En Las Colinas hay 200 casas.
Las casas de este sector aún conservan la arquitectura tradicional que trajo la colonización antioqueña y que destaca por las construcciones en forma rectangular y en ele, levantadas con tejas, bahareque —guadua y esterilla o en su momento agua, tierra y estiércol— y madera.
Son amplias y frescas casonas de 5 o 6 cuartos, techos altos, corredores, balcones, zócalos, chambranas, pasillos con barandas interiores de madera y grandes salones. Hay algunas casas de dos niveles, sin embargo, en su mayoría son de uno solo.
Todas insisten y repiten la costumbre del patio interno, un paréntesis, pequeña victoria de la naturaleza en medio de las paredes. Alrededor del patio, se construyen y disponen los otros espacios de las casas. Las fachadas suelen ser blancas con ventanas y puertas coloridas de diversos amarillos, verdes, azules, cafés y rojos; las adornan en muchos casos con buganvilias y plantas florecidas.
Las Colinas es el barrio más grande del pueblo, lo conforman 200 casas. Abarca la carrera primera, tercera, cuarta y quinta de Salento.
Limita con los barrios Fundadores y Obrero, desde allí se extiende hasta la zona del mirador. Llevan en pie más de 130 años, la parte más antigua del pueblo.
“Esta parte estaba llena de barrancos, en ese entonces empezaron a sacarlos y construir, por eso también el nombre. La carrera cuarta es la más conservada del municipio, mantiene el patrimonio del pueblo. Nosotros cuidamos la arquitectura, por aquí no hay problemas de ningún tipo, todo es muy tranquilo”, dijo César Alberto Toro Estrada, originario de Salento, habitante del barrio, “todero”, historiador y músico.
Sus calles aún gozan de tranquilidad. Se mantienen al margen de la concurrencia de los turistas que llegan al pueblo en búsqueda de verde y montaña y configuran el ritmo de la vida en Salento.

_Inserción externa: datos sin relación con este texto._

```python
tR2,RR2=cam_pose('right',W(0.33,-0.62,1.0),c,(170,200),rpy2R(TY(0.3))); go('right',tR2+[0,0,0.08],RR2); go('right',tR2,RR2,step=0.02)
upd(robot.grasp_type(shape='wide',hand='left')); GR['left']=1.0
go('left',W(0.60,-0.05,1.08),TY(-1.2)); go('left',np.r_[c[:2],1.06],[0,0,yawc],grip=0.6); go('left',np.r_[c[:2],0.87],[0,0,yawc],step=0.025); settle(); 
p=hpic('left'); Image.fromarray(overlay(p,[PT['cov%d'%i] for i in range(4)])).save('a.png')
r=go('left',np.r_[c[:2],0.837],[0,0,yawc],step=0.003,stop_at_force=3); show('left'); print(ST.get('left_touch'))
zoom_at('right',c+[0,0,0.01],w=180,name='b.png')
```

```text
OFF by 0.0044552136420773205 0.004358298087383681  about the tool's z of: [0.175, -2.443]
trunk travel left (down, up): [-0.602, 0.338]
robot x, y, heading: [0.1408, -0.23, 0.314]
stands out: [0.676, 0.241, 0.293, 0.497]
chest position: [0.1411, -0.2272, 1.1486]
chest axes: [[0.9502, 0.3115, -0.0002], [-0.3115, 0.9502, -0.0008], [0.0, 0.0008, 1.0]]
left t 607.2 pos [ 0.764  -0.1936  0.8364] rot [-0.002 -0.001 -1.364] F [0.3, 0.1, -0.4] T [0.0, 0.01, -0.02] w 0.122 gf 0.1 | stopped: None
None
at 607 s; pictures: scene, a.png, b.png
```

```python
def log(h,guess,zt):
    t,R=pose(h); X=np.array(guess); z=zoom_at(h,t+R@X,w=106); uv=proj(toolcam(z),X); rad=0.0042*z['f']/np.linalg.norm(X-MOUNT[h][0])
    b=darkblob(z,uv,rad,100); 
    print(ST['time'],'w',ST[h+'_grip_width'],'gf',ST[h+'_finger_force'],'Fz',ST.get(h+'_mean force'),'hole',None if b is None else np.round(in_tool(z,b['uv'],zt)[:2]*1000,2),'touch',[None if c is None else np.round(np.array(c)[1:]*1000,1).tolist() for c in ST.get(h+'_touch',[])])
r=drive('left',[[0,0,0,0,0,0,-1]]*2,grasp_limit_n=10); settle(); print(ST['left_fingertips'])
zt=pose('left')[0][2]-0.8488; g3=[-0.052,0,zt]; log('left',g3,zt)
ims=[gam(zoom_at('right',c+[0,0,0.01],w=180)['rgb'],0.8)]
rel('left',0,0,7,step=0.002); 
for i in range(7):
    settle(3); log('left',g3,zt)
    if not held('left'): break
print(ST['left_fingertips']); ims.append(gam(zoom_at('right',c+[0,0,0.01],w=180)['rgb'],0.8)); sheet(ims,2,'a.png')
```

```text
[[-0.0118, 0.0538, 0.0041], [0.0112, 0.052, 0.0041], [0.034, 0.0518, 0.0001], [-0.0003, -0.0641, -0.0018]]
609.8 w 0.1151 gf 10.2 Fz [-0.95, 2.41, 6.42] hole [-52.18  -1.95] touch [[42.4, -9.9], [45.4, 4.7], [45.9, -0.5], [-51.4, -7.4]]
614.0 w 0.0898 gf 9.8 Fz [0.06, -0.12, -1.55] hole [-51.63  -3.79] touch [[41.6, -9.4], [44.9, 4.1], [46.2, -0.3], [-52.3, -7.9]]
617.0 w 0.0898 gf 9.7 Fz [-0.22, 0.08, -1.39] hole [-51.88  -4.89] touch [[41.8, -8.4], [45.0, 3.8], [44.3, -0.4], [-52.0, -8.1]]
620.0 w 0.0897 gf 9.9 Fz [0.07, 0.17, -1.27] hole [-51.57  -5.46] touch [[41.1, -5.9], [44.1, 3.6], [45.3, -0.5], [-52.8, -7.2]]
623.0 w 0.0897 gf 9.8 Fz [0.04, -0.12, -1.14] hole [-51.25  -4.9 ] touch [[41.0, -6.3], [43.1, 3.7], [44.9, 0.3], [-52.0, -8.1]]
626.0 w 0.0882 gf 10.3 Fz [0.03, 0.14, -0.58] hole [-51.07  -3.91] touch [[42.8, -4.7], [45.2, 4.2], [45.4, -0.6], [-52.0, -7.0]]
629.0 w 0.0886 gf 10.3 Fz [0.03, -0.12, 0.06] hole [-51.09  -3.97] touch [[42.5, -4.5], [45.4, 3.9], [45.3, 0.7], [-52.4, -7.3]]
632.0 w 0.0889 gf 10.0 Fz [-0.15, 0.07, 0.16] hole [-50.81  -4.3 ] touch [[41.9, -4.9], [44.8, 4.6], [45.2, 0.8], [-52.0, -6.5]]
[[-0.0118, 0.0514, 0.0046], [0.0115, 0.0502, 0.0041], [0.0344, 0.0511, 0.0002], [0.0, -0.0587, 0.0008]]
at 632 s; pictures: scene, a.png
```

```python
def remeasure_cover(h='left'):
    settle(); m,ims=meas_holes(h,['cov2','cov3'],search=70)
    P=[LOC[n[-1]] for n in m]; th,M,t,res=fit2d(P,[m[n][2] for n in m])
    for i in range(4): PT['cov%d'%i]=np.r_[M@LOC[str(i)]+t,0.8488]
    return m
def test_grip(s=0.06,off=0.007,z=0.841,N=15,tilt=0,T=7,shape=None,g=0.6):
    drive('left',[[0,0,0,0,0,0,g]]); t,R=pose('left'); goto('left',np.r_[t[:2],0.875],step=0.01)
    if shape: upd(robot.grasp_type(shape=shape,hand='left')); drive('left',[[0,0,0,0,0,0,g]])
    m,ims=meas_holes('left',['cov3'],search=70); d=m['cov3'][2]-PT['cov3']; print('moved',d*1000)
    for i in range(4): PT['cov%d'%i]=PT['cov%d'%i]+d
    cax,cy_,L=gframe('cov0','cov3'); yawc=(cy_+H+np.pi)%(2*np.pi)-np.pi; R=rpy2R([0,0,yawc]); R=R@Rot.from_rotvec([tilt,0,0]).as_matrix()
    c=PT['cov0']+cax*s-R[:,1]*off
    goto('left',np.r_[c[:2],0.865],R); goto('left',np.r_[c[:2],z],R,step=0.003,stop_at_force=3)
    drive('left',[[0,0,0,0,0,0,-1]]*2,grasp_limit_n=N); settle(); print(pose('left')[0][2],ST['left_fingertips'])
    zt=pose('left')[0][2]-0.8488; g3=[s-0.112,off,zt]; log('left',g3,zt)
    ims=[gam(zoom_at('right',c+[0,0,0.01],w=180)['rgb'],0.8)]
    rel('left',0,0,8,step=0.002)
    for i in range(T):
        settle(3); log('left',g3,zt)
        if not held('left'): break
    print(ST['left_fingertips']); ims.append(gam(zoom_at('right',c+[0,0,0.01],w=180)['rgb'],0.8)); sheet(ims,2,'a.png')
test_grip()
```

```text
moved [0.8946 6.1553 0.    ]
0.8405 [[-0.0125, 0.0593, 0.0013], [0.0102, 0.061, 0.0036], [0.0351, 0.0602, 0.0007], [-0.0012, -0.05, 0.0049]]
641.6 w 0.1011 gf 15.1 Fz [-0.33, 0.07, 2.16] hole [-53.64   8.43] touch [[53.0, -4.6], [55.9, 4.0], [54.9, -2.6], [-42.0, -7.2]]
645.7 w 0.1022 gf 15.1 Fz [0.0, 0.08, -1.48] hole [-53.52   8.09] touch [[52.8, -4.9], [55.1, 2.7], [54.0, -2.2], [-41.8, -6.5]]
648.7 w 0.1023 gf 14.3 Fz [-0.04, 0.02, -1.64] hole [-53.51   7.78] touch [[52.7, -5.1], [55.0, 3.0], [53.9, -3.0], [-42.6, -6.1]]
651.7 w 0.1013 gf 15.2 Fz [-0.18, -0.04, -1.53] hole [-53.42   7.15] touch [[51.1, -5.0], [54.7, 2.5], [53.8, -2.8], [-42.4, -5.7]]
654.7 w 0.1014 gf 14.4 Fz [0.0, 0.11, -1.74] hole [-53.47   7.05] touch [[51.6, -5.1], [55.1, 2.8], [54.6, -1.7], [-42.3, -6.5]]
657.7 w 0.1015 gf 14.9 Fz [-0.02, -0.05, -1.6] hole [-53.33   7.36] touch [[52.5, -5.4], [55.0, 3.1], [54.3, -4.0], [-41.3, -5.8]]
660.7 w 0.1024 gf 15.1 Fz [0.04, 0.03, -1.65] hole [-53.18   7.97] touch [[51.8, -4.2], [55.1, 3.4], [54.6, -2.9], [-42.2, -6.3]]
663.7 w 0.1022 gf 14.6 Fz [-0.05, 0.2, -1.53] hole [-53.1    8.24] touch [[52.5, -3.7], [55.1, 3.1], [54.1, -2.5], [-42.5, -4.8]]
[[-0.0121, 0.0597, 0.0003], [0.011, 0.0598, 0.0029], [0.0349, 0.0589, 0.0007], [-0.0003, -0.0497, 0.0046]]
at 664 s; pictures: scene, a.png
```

Las Colinas está muy cerca del centro, se encuentra a 2 cuadras del parque principal del pueblo, sin embargo, no es un barrio comercial lo que lo convierte en el camino —un lugar de paso de los visitantes que hacen fotografías de las casas— mas no en su destino. Allí hay lugar para algunos hoteles y la cancha de tejo Los Amigos, sitio tradicional.
En Las Colinas todos se conocen porque llevan toda la vida allí y en su mayoría, los vecinos actuales son herederos de familias que desde que el barrio se empezó a construir, habitaron el sector, por eso, se mantiene la riqueza patrimonial que se resiste al pasar del tiempo y a la llegada de extranjeros que no dudan en ofrecer una que otra vez $200 millones por casas que ya ascienden a $1.200 millones.
Para serenatas de balcón, de sala o callejeras, también por esta zona, desde hace 24 años se gestó Armonía Salentina, una agrupación de 5 personas que representan su territorio e interpretan música del recuerdo, canciones viejas, boleros, tangos, pasillos y baladas. Han tocado para las fiestas del pueblo, en Ibagué, Cajamarca, Manizales y otros lugares a los que intentan llevar su amor por el pueblo y su pasión por los sonidos antiguos. En Salento la arquitectura y la música son testigos del fluir de la vida.